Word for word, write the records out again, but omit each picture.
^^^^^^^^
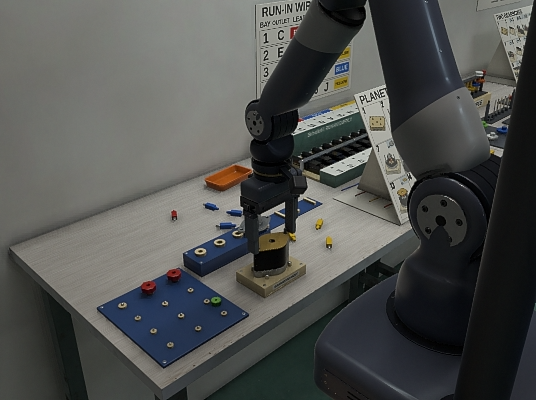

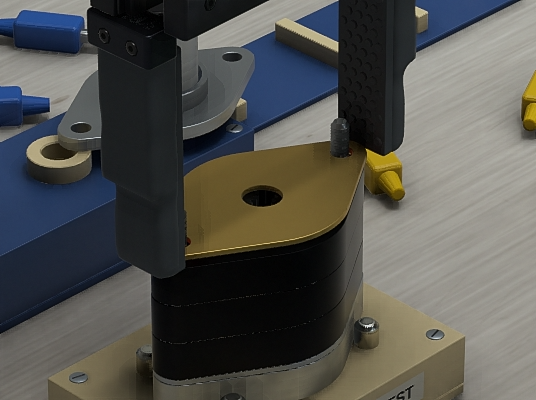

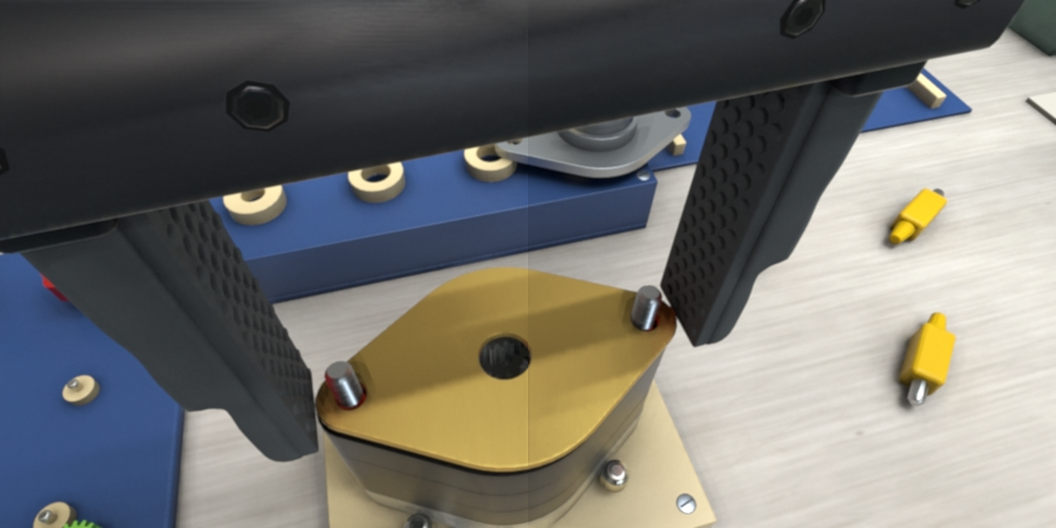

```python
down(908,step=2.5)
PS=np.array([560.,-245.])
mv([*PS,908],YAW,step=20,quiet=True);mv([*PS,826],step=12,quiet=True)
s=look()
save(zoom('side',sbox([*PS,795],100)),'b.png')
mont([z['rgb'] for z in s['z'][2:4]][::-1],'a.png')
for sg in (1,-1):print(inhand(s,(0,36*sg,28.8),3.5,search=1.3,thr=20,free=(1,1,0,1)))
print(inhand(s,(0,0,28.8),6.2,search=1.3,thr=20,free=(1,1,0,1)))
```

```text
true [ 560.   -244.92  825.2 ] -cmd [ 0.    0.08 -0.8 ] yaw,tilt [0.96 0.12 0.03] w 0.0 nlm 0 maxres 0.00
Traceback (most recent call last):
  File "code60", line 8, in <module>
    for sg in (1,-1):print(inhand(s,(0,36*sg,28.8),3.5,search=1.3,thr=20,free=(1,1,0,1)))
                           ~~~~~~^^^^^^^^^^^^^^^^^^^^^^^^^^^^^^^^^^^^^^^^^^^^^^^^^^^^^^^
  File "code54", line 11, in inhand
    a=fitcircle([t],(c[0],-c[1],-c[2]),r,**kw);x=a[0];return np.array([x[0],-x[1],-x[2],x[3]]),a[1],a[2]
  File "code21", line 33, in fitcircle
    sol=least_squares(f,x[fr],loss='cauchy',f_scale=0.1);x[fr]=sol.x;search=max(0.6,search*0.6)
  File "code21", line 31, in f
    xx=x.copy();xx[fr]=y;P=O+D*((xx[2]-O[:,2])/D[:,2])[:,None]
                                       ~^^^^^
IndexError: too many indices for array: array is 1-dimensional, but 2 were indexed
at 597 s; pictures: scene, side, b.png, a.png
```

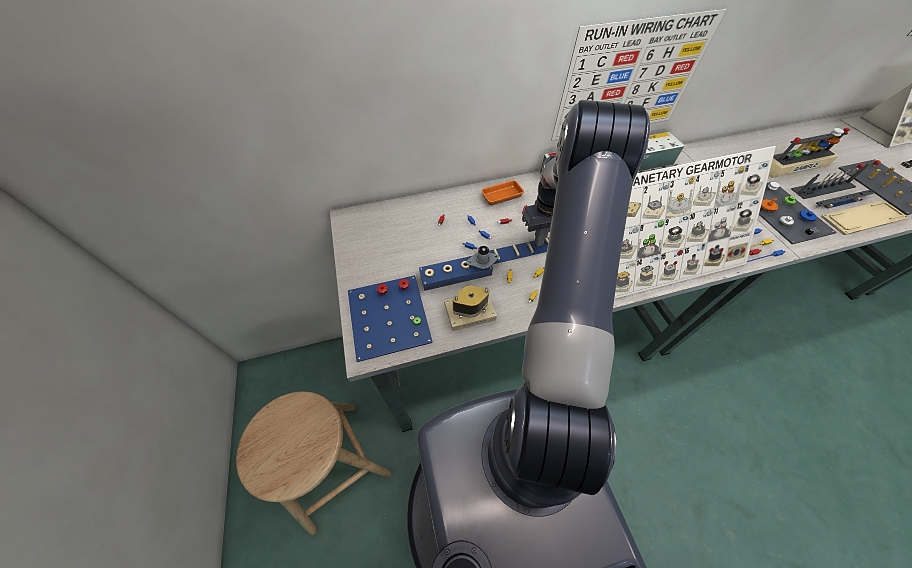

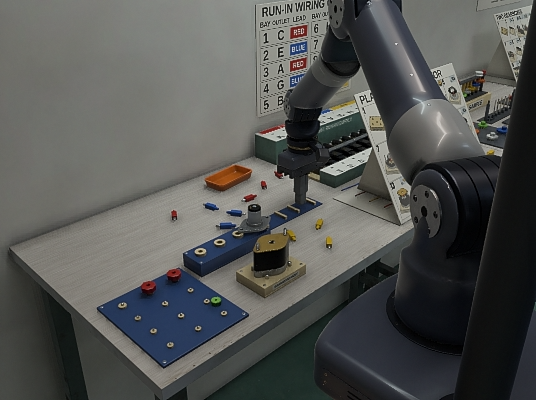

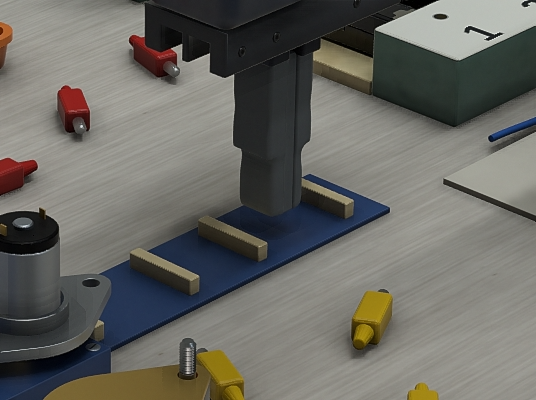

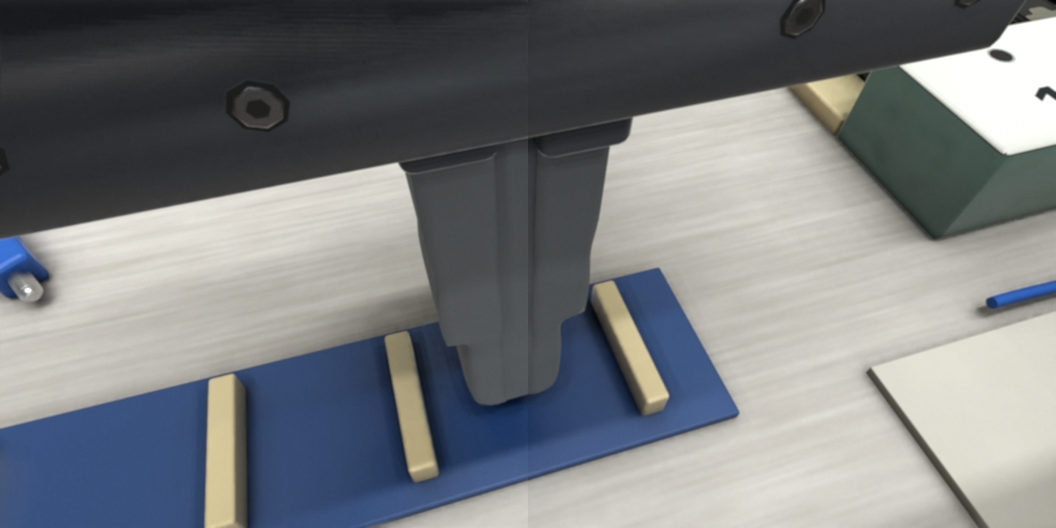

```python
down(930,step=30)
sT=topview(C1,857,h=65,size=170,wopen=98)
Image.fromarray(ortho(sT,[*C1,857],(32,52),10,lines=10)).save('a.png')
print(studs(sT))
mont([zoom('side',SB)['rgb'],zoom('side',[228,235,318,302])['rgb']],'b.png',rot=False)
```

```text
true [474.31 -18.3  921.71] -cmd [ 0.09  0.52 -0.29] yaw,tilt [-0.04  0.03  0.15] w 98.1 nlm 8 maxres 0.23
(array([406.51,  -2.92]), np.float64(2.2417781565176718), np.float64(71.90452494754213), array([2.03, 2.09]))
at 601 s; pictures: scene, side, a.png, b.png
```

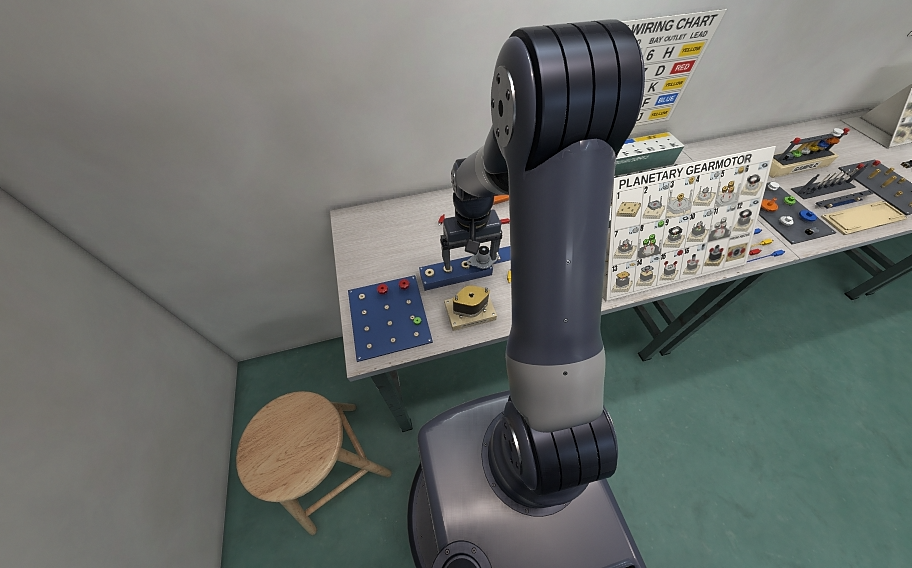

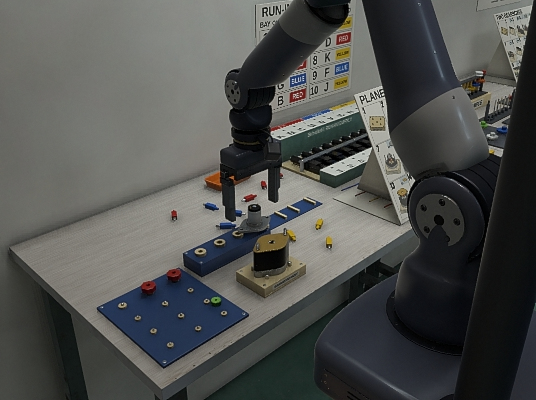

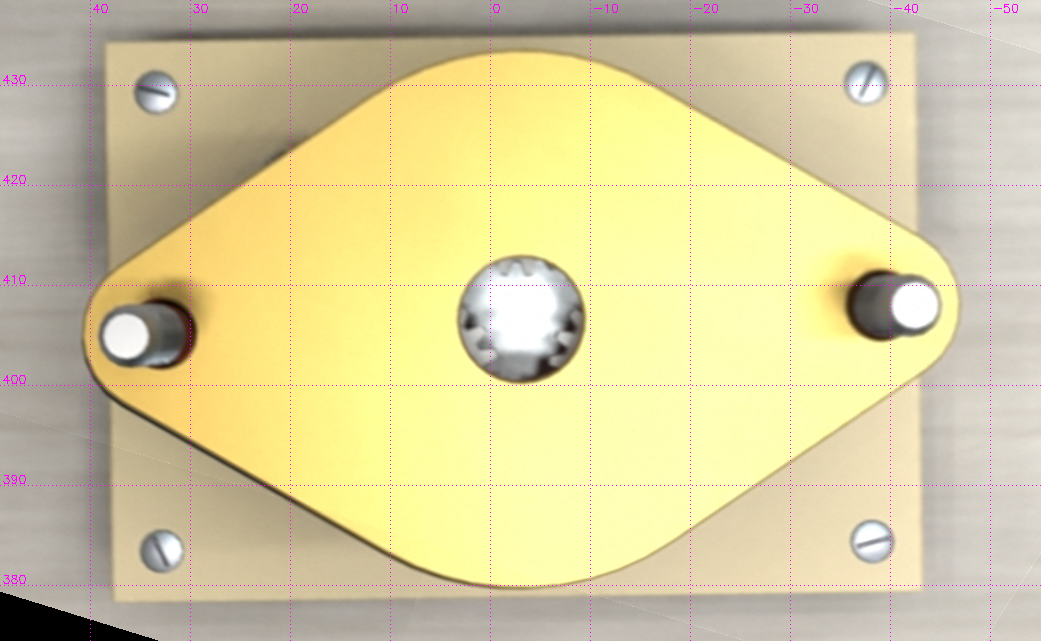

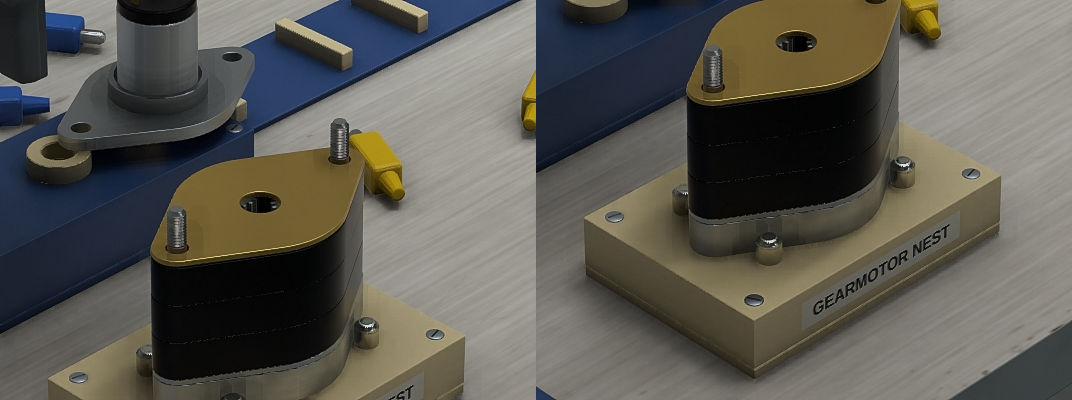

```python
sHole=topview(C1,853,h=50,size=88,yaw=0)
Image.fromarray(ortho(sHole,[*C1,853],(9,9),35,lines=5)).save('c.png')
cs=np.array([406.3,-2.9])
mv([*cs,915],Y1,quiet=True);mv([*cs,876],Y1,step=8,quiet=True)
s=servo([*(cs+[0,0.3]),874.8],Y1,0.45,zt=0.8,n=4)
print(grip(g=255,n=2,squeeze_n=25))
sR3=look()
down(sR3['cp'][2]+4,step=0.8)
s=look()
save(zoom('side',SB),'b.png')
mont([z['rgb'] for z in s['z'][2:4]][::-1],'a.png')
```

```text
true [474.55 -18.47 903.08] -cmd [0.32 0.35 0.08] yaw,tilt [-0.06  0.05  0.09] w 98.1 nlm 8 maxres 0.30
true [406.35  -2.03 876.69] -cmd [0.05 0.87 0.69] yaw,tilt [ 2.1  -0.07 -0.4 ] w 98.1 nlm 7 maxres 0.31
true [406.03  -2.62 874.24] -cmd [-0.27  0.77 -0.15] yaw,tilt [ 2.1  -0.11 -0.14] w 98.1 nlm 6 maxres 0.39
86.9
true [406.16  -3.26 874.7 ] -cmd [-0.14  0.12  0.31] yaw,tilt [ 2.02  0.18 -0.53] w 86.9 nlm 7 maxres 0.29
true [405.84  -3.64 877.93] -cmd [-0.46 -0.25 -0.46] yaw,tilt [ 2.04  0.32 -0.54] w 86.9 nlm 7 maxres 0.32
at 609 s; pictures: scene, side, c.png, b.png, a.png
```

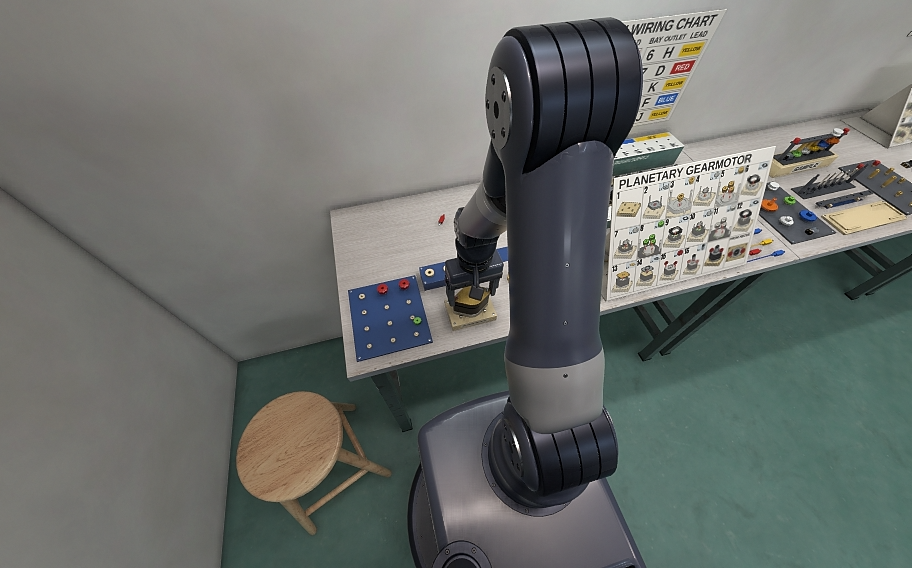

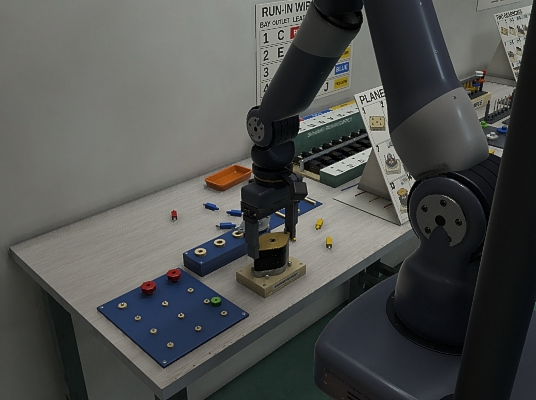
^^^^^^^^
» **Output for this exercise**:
```python
down(908,step=2.5)
PS=np.array([560.,-245.])
mv([*PS,908],YAW,step=20,quiet=True);mv([*PS,826],step=12,quiet=True)
s=look()
save(zoom('side',sbox([*PS,795],100)),'b.png')
mont([z['rgb'] for z in s['z'][2:4]][::-1],'a.png')
for sg in (1,-1):print(inhand(s,(0,36*sg,28.8),3.5,search=1.3,thr=20,free=(1,1,0,1)))
print(inhand(s,(0,0,28.8),6.2,search=1.3,thr=20,free=(1,1,0,1)))
```

```text
true [ 560.   -244.92  825.2 ] -cmd [ 0.    0.08 -0.8 ] yaw,tilt [0.96 0.12 0.03] w 0.0 nlm 0 maxres 0.00
Traceback (most recent call last):
  File "code60", line 8, in <module>
    for sg in (1,-1):print(inhand(s,(0,36*sg,28.8),3.5,search=1.3,thr=20,free=(1,1,0,1)))
                           ~~~~~~^^^^^^^^^^^^^^^^^^^^^^^^^^^^^^^^^^^^^^^^^^^^^^^^^^^^^^^
  File "code54", line 11, in inhand
    a=fitcircle([t],(c[0],-c[1],-c[2]),r,**kw);x=a[0];return np.array([x[0],-x[1],-x[2],x[3]]),a[1],a[2]
  File "code21", line 33, in fitcircle
    sol=least_squares(f,x[fr],loss='cauchy',f_scale=0.1);x[fr]=sol.x;search=max(0.6,search*0.6)
  File "code21", line 31, in f
    xx=x.copy();xx[fr]=y;P=O+D*((xx[2]-O[:,2])/D[:,2])[:,None]
                                       ~^^^^^
IndexError: too many indices for array: array is 1-dimensional, but 2 were indexed
at 597 s; pictures: scene, side, b.png, a.png
```





```python
down(930,step=30)
sT=topview(C1,857,h=65,size=170,wopen=98)
Image.fromarray(ortho(sT,[*C1,857],(32,52),10,lines=10)).save('a.png')
print(studs(sT))
mont([zoom('side',SB)['rgb'],zoom('side',[228,235,318,302])['rgb']],'b.png',rot=False)
```

```text
true [474.31 -18.3  921.71] -cmd [ 0.09  0.52 -0.29] yaw,tilt [-0.04  0.03  0.15] w 98.1 nlm 8 maxres 0.23
(array([406.51,  -2.92]), np.float64(2.2417781565176718), np.float64(71.90452494754213), array([2.03, 2.09]))
at 601 s; pictures: scene, side, a.png, b.png
```





```python
sHole=topview(C1,853,h=50,size=88,yaw=0)
Image.fromarray(ortho(sHole,[*C1,853],(9,9),35,lines=5)).save('c.png')
cs=np.array([406.3,-2.9])
mv([*cs,915],Y1,quiet=True);mv([*cs,876],Y1,step=8,quiet=True)
s=servo([*(cs+[0,0.3]),874.8],Y1,0.45,zt=0.8,n=4)
print(grip(g=255,n=2,squeeze_n=25))
sR3=look()
down(sR3['cp'][2]+4,step=0.8)
s=look()
save(zoom('side',SB),'b.png')
mont([z['rgb'] for z in s['z'][2:4]][::-1],'a.png')
```

```text
true [474.55 -18.47 903.08] -cmd [0.32 0.35 0.08] yaw,tilt [-0.06  0.05  0.09] w 98.1 nlm 8 maxres 0.30
true [406.35  -2.03 876.69] -cmd [0.05 0.87 0.69] yaw,tilt [ 2.1  -0.07 -0.4 ] w 98.1 nlm 7 maxres 0.31
true [406.03  -2.62 874.24] -cmd [-0.27  0.77 -0.15] yaw,tilt [ 2.1  -0.11 -0.14] w 98.1 nlm 6 maxres 0.39
86.9
true [406.16  -3.26 874.7 ] -cmd [-0.14  0.12  0.31] yaw,tilt [ 2.02  0.18 -0.53] w 86.9 nlm 7 maxres 0.29
true [405.84  -3.64 877.93] -cmd [-0.46 -0.25 -0.46] yaw,tilt [ 2.04  0.32 -0.54] w 86.9 nlm 7 maxres 0.32
at 609 s; pictures: scene, side, c.png, b.png, a.png
```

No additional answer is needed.